Carbon taxation does not raise all energy prices
Some say that South Asian countries ‘need energy to develop’ and that a carbon tax will stunt their growth. It is true that South Asian countries need more energy, but they do not need more carbon. During this past decade, the world has leapfrogged in innovative renewable technologies, and South Asia has the potential to become a pioneer in producing renewable energy. Already, Bhutan and Nepal produce more hydroelectric power as a share of GDP than most countries in the world. The cost of producing wind and solar energy in India is one of the lowest in the world, even at a time when producing solar energy has become cheaper than producing oil. South Asian countries are embracing innovative programs like battery exchanges in India, off-grid solar electrification in the rural areas of Bangladesh, and floating solar panels across the region.
A carbon tax should be introduced when global energy prices are falling, but careful planning for its implementation can start earlier.

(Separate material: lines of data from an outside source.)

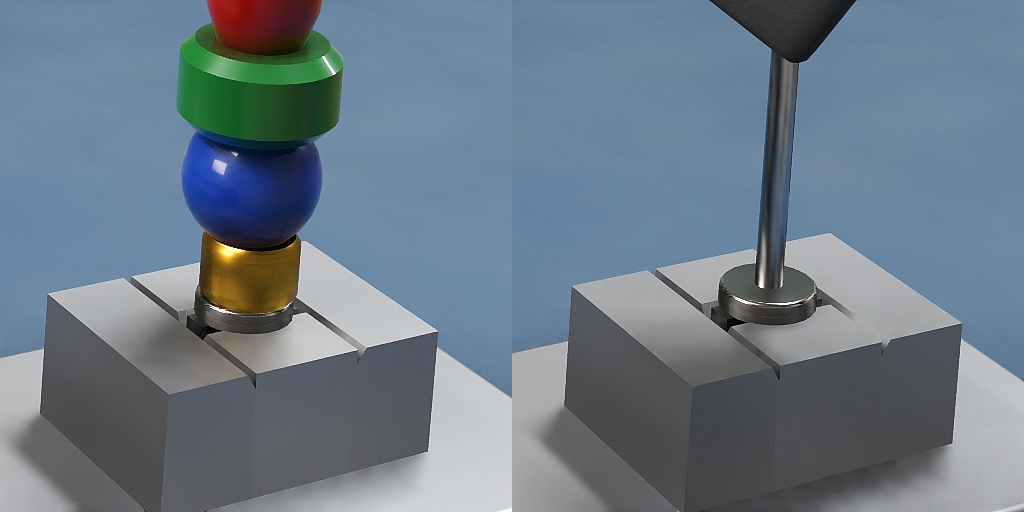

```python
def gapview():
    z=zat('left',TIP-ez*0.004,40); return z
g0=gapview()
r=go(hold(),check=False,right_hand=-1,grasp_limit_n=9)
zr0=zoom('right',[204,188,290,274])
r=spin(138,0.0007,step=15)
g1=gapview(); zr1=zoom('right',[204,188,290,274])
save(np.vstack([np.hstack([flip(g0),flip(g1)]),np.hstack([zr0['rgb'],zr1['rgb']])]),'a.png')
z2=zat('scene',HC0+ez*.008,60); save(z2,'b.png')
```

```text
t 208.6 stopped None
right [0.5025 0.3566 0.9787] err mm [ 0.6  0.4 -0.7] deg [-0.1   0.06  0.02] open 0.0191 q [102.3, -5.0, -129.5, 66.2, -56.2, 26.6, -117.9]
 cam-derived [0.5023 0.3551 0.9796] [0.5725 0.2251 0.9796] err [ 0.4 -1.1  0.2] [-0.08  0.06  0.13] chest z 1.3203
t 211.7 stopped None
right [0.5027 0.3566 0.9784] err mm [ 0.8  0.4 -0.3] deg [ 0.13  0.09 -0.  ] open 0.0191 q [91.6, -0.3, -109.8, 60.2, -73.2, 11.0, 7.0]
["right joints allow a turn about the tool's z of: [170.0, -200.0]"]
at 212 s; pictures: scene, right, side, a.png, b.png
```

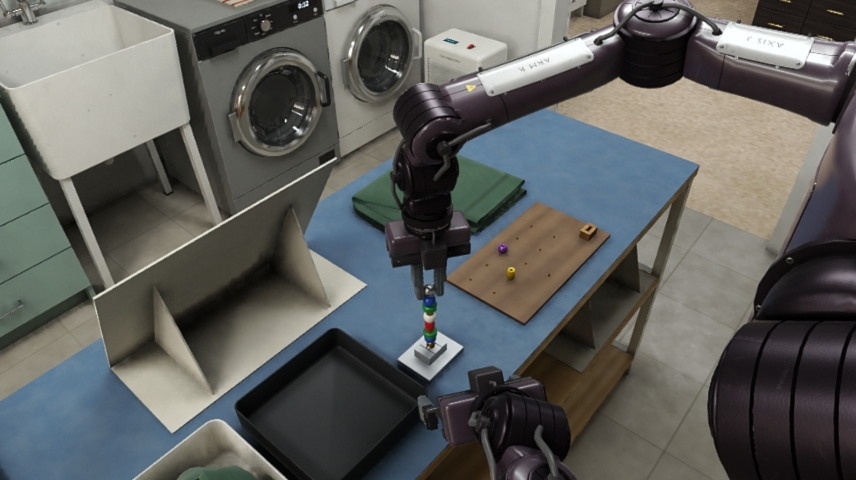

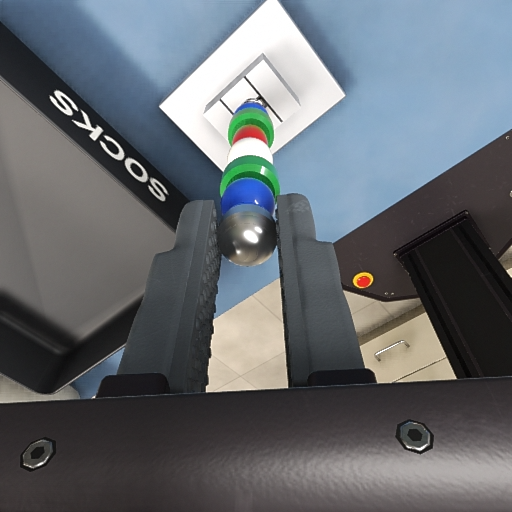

Administered fuel prices would need to migrate to market-based prices, as governments veer away from inefficient fuel subsidies. Accompanying programs would be necessary to smooth the transition process and avoid changes following every political cycle. The introduction of such programs tends to be context specific.
Countries have a choice today: embrace these progressive options or continue dependence on fossil fuels imports, which now more than ever are subject to large price fluctuations that could potentially wreak havoc on external sustainability. Green technologies, however, cannot be installed unless a carbon tax corrects price signals, and consumers and producers have the needed incentive to gradually transition to a more environmentally friendly energy mix. Once that happens, South Asia can truly reap the benefits of green, resilient, and inclusive development.